Pemerintah Amerika Serikat memperingatkan potensi lonjakan harga minyak mentah dalam beberapa minggu ke depan apabila terjadi gangguan pengiriman di Selat Hormuz. Peringatan ini disampaikan Menteri Energi AS, Chris Wright, dengan menyoroti situasi keamanan maritim di jalur perdagangan energi yang dinilai strategis bagi pasokan minyak dunia.
Selat Hormuz, yang menghubungkan Teluk Persia dengan Laut Oman, menjadi salah satu simpul utama perdagangan minyak global. Dengan jutaan barel minyak mentah melewati rute tersebut setiap hari, hambatan pada jalur distribusi ini dipandang dapat mengguncang stabilitas harga energi internasional dan berdampak pada perekonomian berbagai negara, termasuk Indonesia.

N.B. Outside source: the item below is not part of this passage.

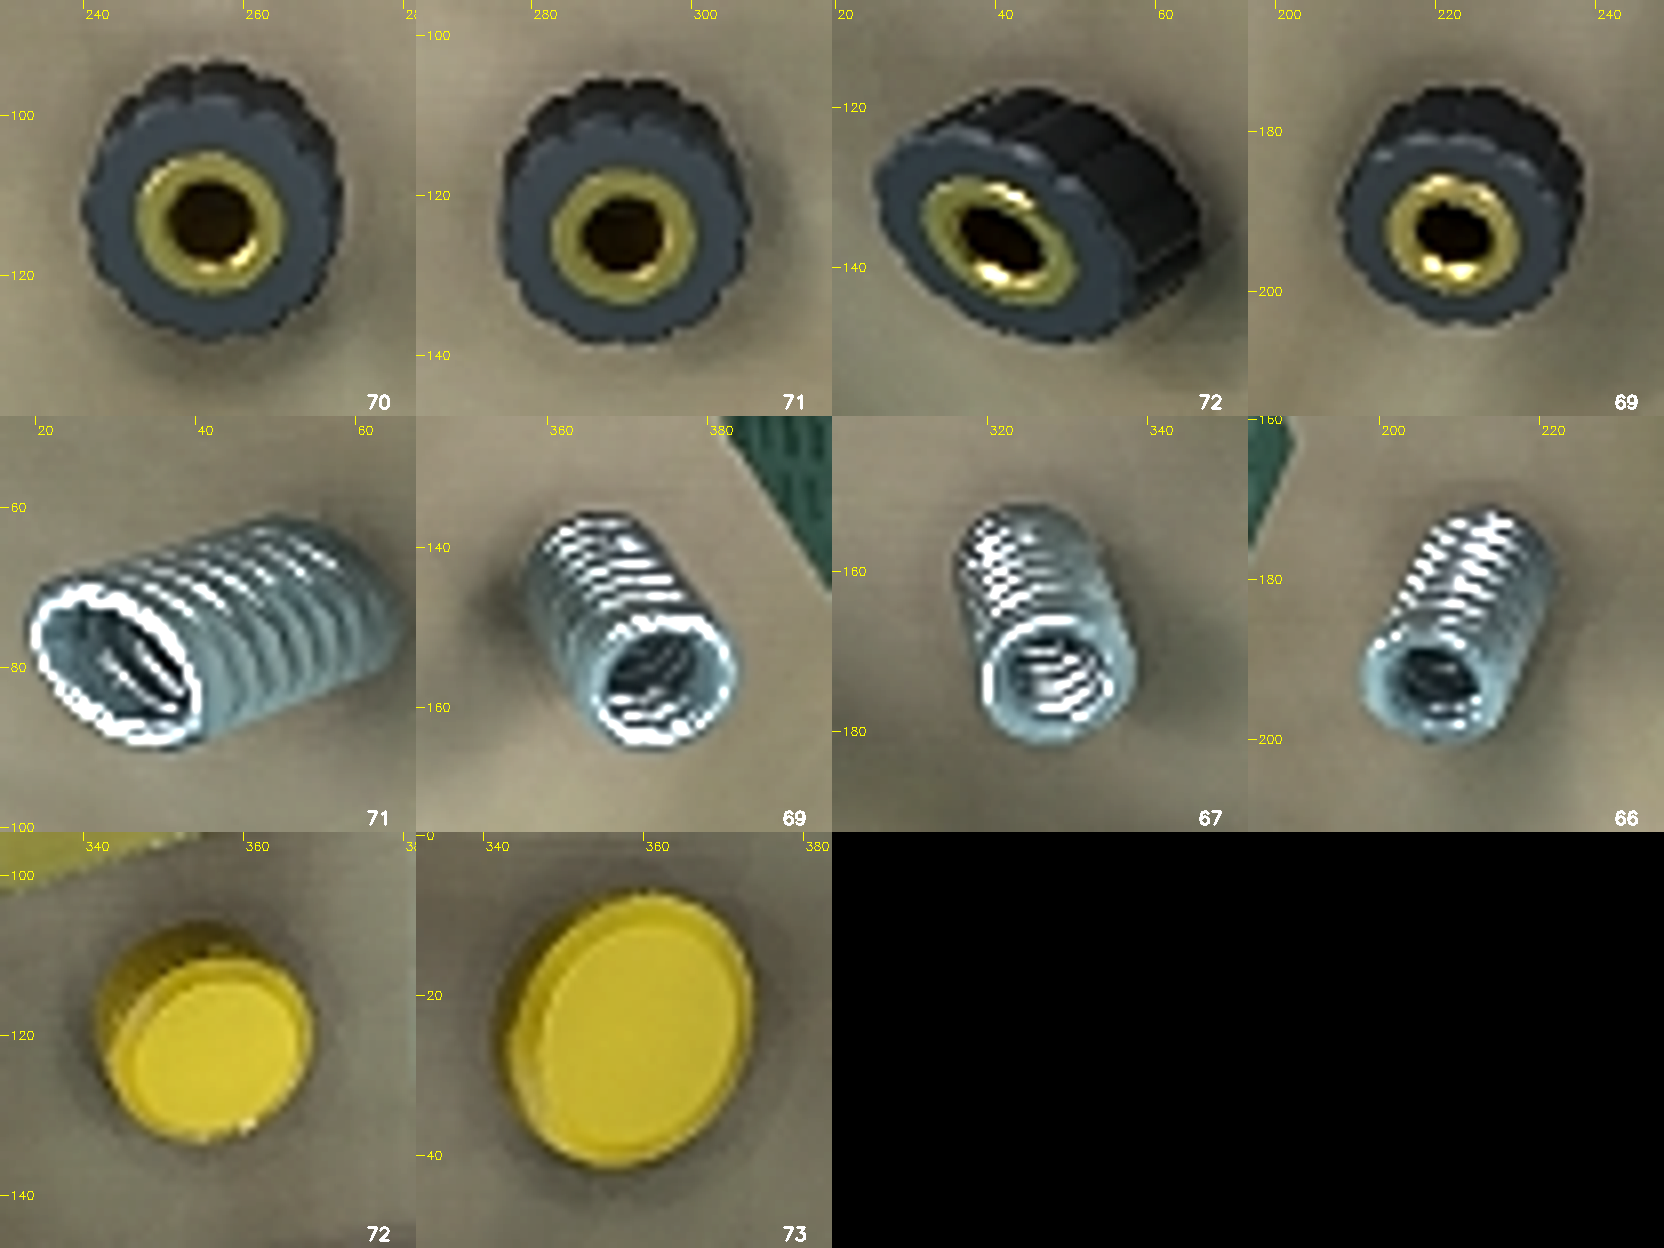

Dalam pernyataan resmi Departemen Energi AS, disebutkan bahwa gangguan pengiriman melalui Selat Hormuz berpotensi menimbulkan ketidakpastian pasar. Kondisi semacam itu dapat mendorong investor dan produsen menyesuaikan strategi investasi, sementara pasar energi global yang sensitif terhadap faktor eksternal cenderung merespons dengan kenaikan harga sebagai antisipasi terhadap risiko kelangkaan pasokan.
Chris Wright juga menekankan bahwa ketegangan geopolitik di kawasan meningkatkan risiko operasional bagi kapal-kapal tanker yang melintasi perairan tersebut. Sejalan dengan itu, analis energi independen menilai volatilitas harga minyak berpotensi meningkat signifikan dalam beberapa minggu mendatang, yang dapat memicu ketidakstabilan bagi konsumen maupun produsen di berbagai negara.
Bagi Indonesia, lonjakan harga minyak global dinilai dapat terasa pada sektor-sektor yang bergantung pada energi fosil. Kenaikan biaya energi berpotensi memengaruhi industri manufaktur, transportasi, dan sektor lain yang membutuhkan pasokan energi dengan harga kompetitif. Dalam konteks ini, pemerintah disebut perlu menyiapkan langkah mitigasi, termasuk diversifikasi sumber energi serta pengoptimalan produksi minyak domestik, disertai komunikasi yang transparan kepada masyarakat terkait kemungkinan fluktuasi harga bahan bakar.
Peringatan dari AS juga menegaskan pentingnya kerja sama internasional untuk menjaga keamanan jalur perdagangan strategis. Komunitas internasional, termasuk Indonesia sebagai negara maritim, memiliki kepentingan dalam memastikan kebebasan navigasi dan keamanan di perairan internasional seperti Selat Hormuz, guna mencegah eskalasi konflik yang dapat mengganggu arus perdagangan energi global.